Not About Chickens

No, I haven’t run out of content regarding our fine feathered friends. There is more new stuff happening here this week related to birds, but we’ll save that for next month. What’s really weighing heavily on my mind this week? Pigs.

For a while now I’ve been reading about the benefits of pigs on pasture. There are a few varieties that are well adapted to eating mostly grass, and though growing much more slowly when raised this way, they can be expected to result in much healthier pork. Like many grass-fed/pasture-raised animals, the leafy green diet and higher level of activity (and possibly a greater degree of happiness) enhances nutrition and flavor, while their activity on the land can improve pasture when properly managed.

A mama and her piglets, picture courtesy of Peaceful Pastures, who will be supplying our pigs

Last fall we found a breeder of Idaho Pasture Pigs (IPP) and placed a deposit on 3 piglets due in late spring. I knew we could not be ready in time for late fall or early spring arrivals, and once again succumbing to the fear of missing out, I committed to taking delivery in May. Pandemic Christmas came and went; lockdown New Year’s was an introvert’s dream. But then it was time to start thinking seriously about the farming year ahead and... pigs are coming! PIGS. ARE. COMING. What the heck do I know about pigs?

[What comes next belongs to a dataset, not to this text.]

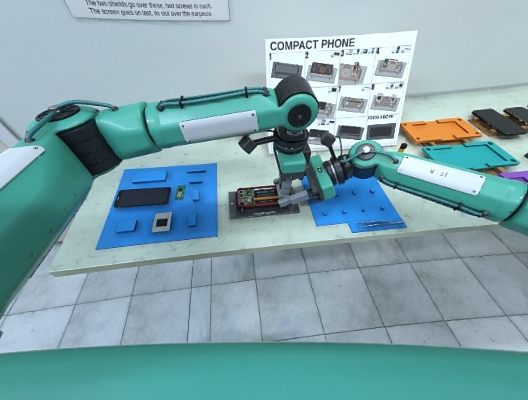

Well, a lot in theory, and next to nothing in practice. A little research, a few consultations, and some notepad sketches later, we had a solid plan for fencing, housing, and pasture rotation... and then this happened:

Nice to look at while sipping cocoa by the fire; not so nice to be working in at 6 a.m.

We’ve had a little snow before in our short time here; the occasional dips below freezing and the rain rain rain, but last week was different. After seeing our verdant green pastures covered in extra double-stuff buttercream frosting over 12 inches thick for four days running, I realized I should’ve done the math before locking in the IPPs. Even if we follow the breeder’s feed plan with specially formulated feed, these little piggies will take around 9 months to reach the ideal harvest weight. This means we have to take them at least partway into next winter, making it nearly impossible to finish them on pasture. Alternatively, if we feed them primarily on pasture, I’ve been told it could take as much as two years for them to grow out. That would mean keeping them through two winters.

Always do the math.

Of course, animals can be harvested at any time. Butchering services are currently in very high demand and many people in our area report having to keep animals longer than planned due to full schedules at processing places. We will have to commit to a processing appointment pretty much as soon as we get the pigs and accept whatever condition they are in when the day comes... or we can process them ourselves.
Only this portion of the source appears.